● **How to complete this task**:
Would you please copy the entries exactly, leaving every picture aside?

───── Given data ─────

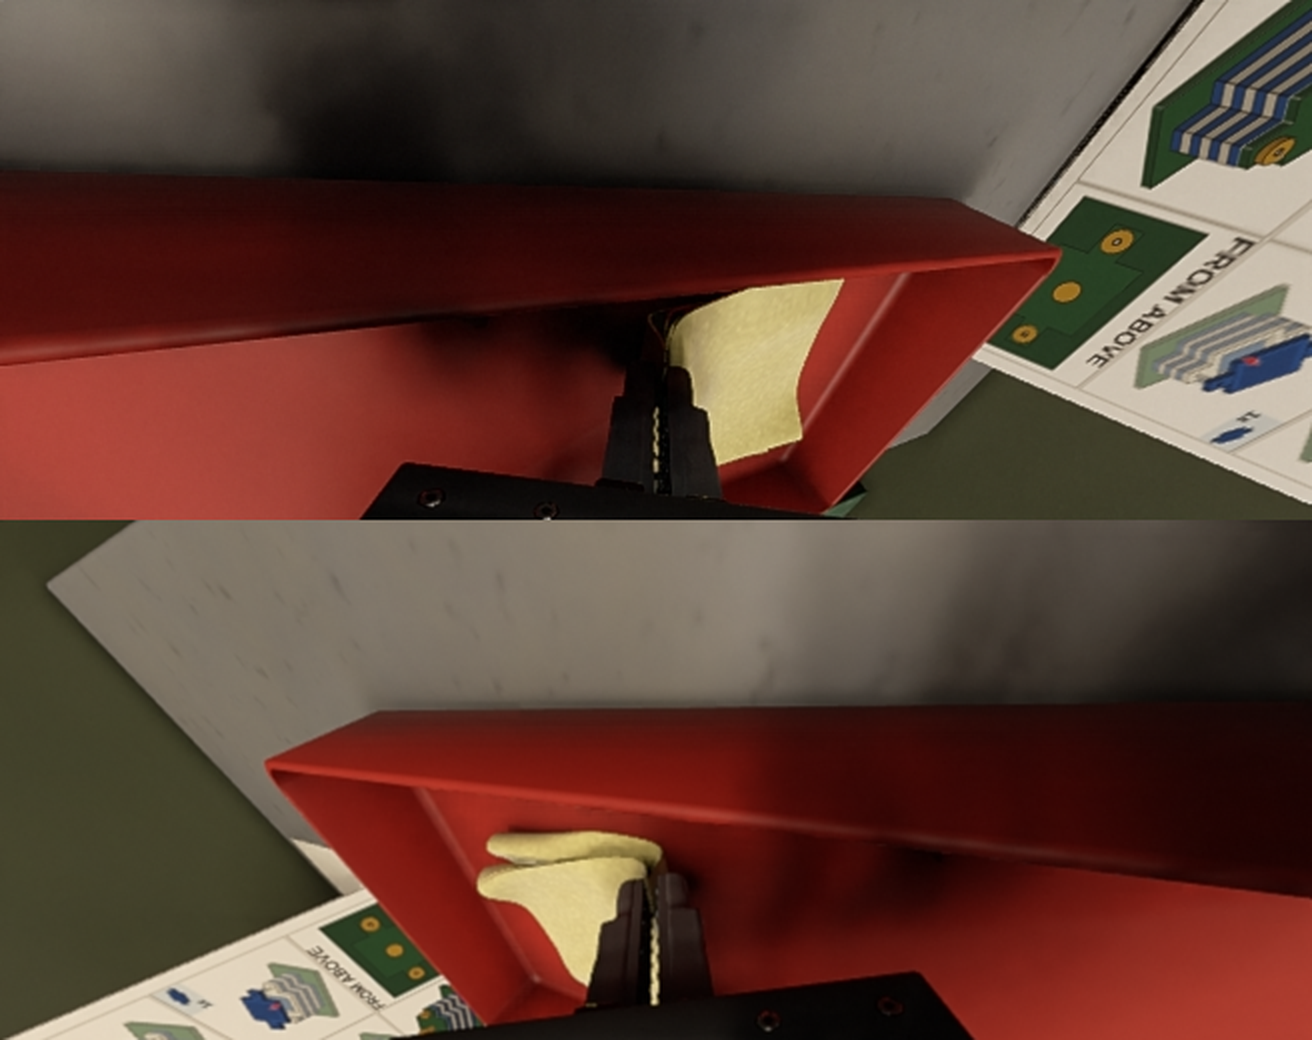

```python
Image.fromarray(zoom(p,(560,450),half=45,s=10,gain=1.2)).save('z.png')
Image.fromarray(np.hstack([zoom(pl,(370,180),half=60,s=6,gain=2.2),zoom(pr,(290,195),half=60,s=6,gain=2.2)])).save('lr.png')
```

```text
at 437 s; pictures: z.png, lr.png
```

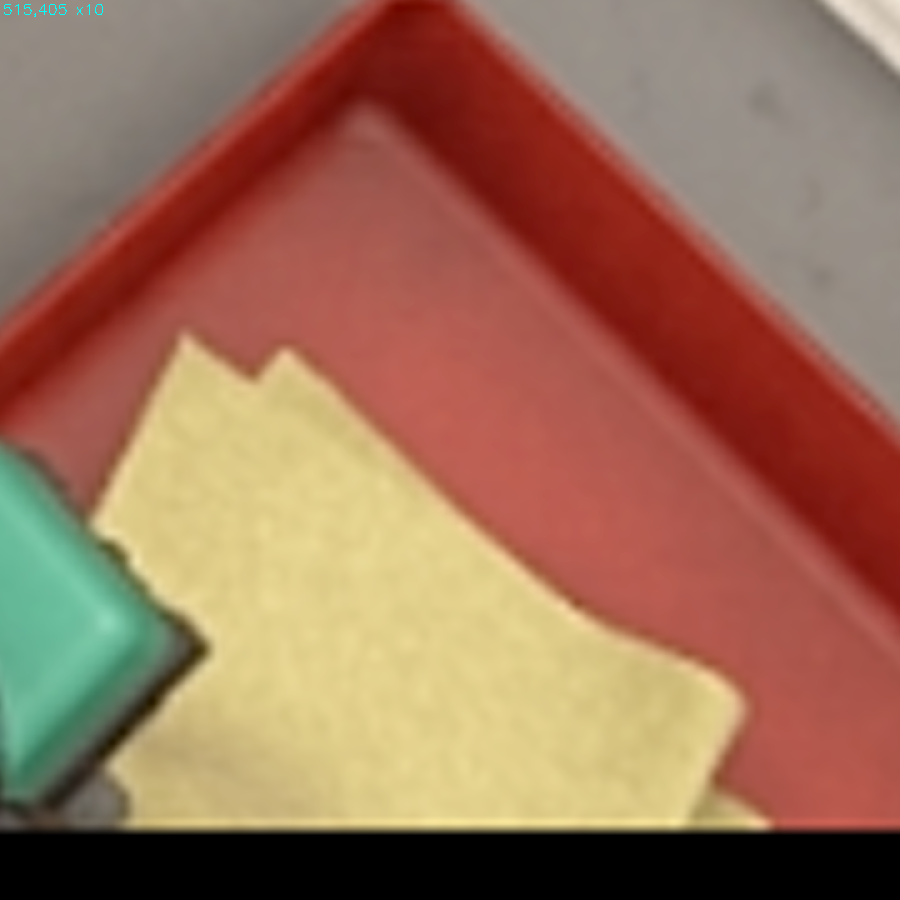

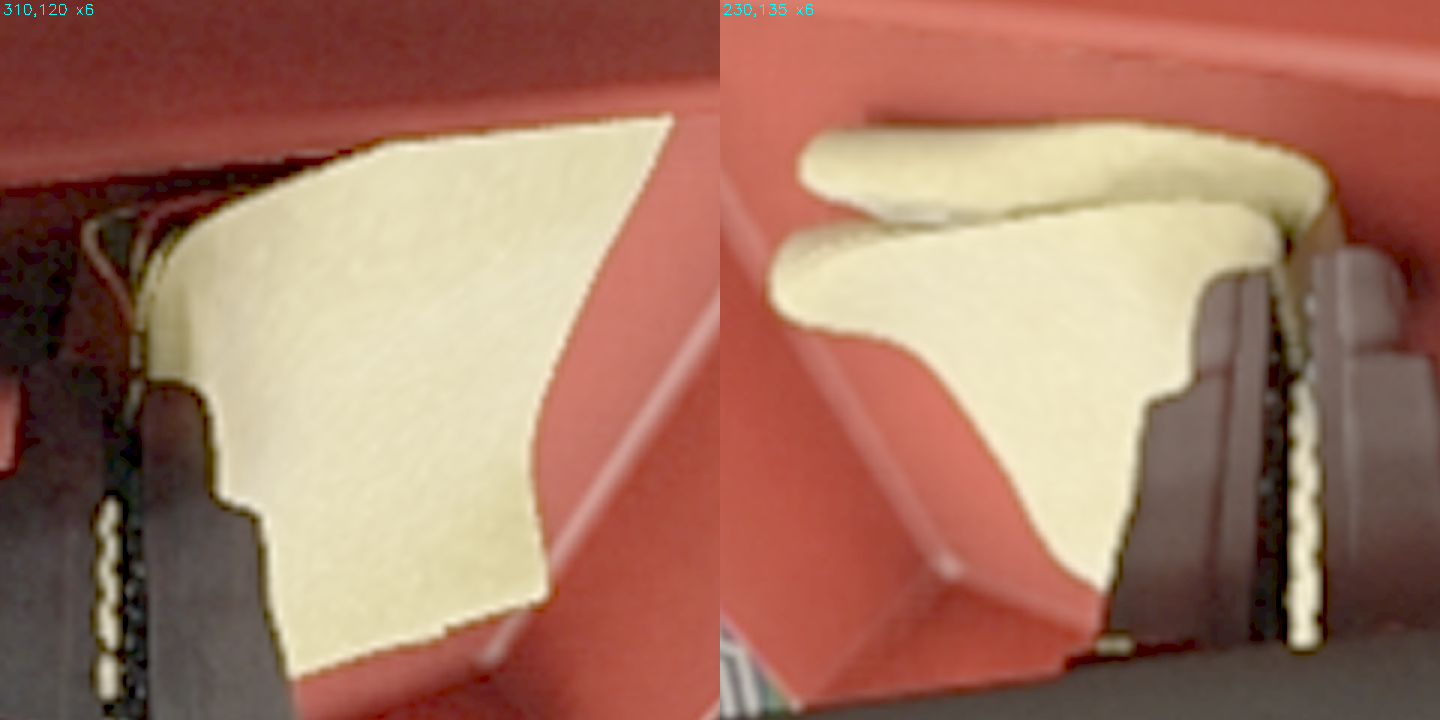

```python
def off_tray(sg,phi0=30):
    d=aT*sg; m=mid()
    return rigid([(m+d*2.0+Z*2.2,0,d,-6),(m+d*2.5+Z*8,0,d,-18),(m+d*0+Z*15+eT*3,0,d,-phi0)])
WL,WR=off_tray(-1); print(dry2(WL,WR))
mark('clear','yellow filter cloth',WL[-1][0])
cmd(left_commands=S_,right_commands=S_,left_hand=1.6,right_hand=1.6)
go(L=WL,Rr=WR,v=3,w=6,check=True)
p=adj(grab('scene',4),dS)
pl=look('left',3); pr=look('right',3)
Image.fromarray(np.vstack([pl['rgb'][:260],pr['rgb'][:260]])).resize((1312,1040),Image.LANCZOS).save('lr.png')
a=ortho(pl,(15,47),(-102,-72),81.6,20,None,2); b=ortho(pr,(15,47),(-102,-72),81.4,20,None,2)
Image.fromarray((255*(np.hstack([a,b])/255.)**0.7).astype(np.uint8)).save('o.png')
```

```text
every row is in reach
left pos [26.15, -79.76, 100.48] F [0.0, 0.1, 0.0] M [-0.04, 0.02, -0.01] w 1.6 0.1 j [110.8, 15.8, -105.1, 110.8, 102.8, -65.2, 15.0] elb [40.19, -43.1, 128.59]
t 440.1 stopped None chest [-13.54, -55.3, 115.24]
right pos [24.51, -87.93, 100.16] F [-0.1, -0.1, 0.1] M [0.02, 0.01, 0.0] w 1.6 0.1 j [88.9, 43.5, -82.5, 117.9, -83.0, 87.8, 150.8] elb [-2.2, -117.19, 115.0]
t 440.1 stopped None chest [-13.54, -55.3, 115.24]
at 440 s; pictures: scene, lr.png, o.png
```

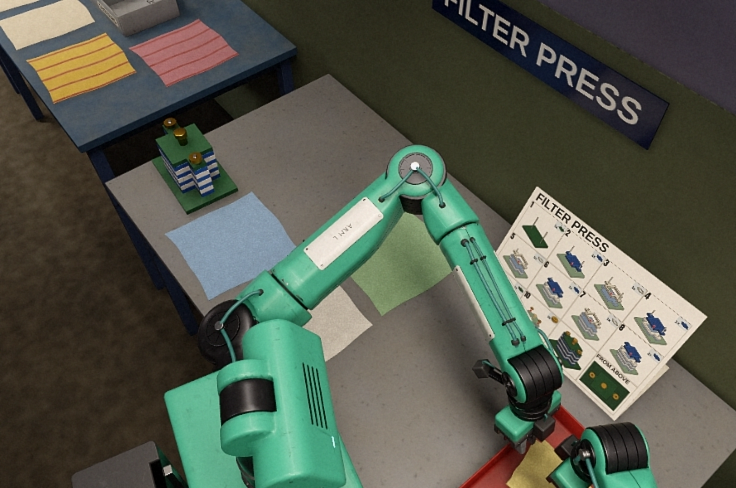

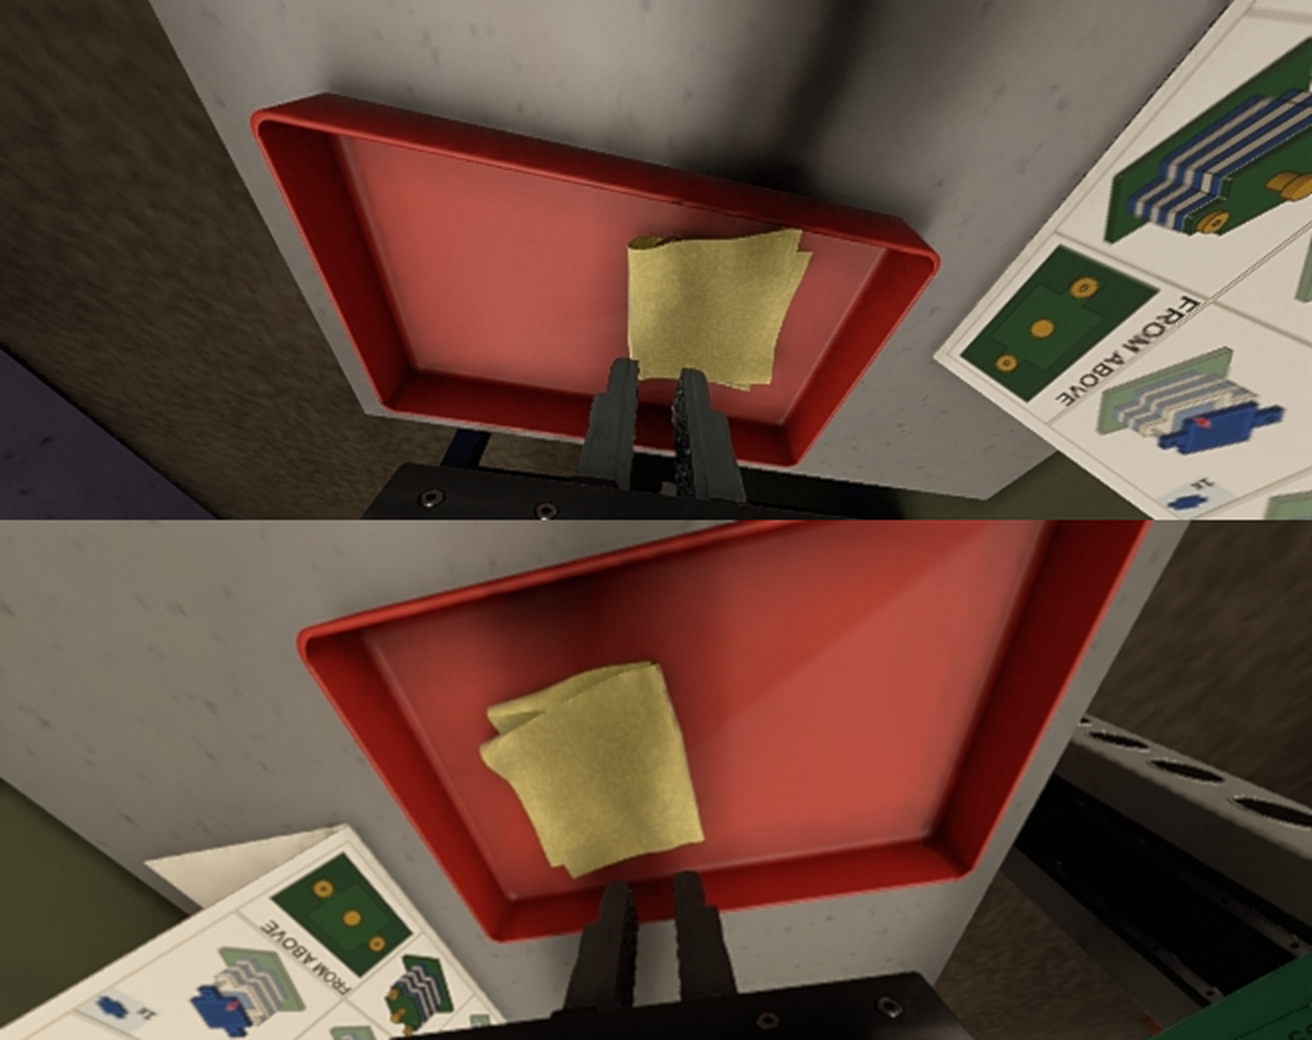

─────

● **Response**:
```python
Image.fromarray(zoom(p,(560,450),half=45,s=10,gain=1.2)).save('z.png')
Image.fromarray(np.hstack([zoom(pl,(370,180),half=60,s=6,gain=2.2),zoom(pr,(290,195),half=60,s=6,gain=2.2)])).save('lr.png')
```

```text
at 437 s; pictures: z.png, lr.png
```



```python
def off_tray(sg,phi0=30):
    d=aT*sg; m=mid()
    return rigid([(m+d*2.0+Z*2.2,0,d,-6),(m+d*2.5+Z*8,0,d,-18),(m+d*0+Z*15+eT*3,0,d,-phi0)])
WL,WR=off_tray(-1); print(dry2(WL,WR))
mark('clear','yellow filter cloth',WL[-1][0])
cmd(left_commands=S_,right_commands=S_,left_hand=1.6,right_hand=1.6)
go(L=WL,Rr=WR,v=3,w=6,check=True)
p=adj(grab('scene',4),dS)
pl=look('left',3); pr=look('right',3)
Image.fromarray(np.vstack([pl['rgb'][:260],pr['rgb'][:260]])).resize((1312,1040),Image.LANCZOS).save('lr.png')
a=ortho(pl,(15,47),(-102,-72),81.6,20,None,2); b=ortho(pr,(15,47),(-102,-72),81.4,20,None,2)
Image.fromarray((255*(np.hstack([a,b])/255.)**0.7).astype(np.uint8)).save('o.png')
```

```text
every row is in reach
left pos [26.15, -79.76, 100.48] F [0.0, 0.1, 0.0] M [-0.04, 0.02, -0.01] w 1.6 0.1 j [110.8, 15.8, -105.1, 110.8, 102.8, -65.2, 15.0] elb [40.19, -43.1, 128.59]
t 440.1 stopped None chest [-13.54, -55.3, 115.24]
right pos [24.51, -87.93, 100.16] F [-0.1, -0.1, 0.1] M [0.02, 0.01, 0.0] w 1.6 0.1 j [88.9, 43.5, -82.5, 117.9, -83.0, 87.8, 150.8] elb [-2.2, -117.19, 115.0]
t 440.1 stopped None chest [-13.54, -55.3, 115.24]
at 440 s; pictures: scene, lr.png, o.png
```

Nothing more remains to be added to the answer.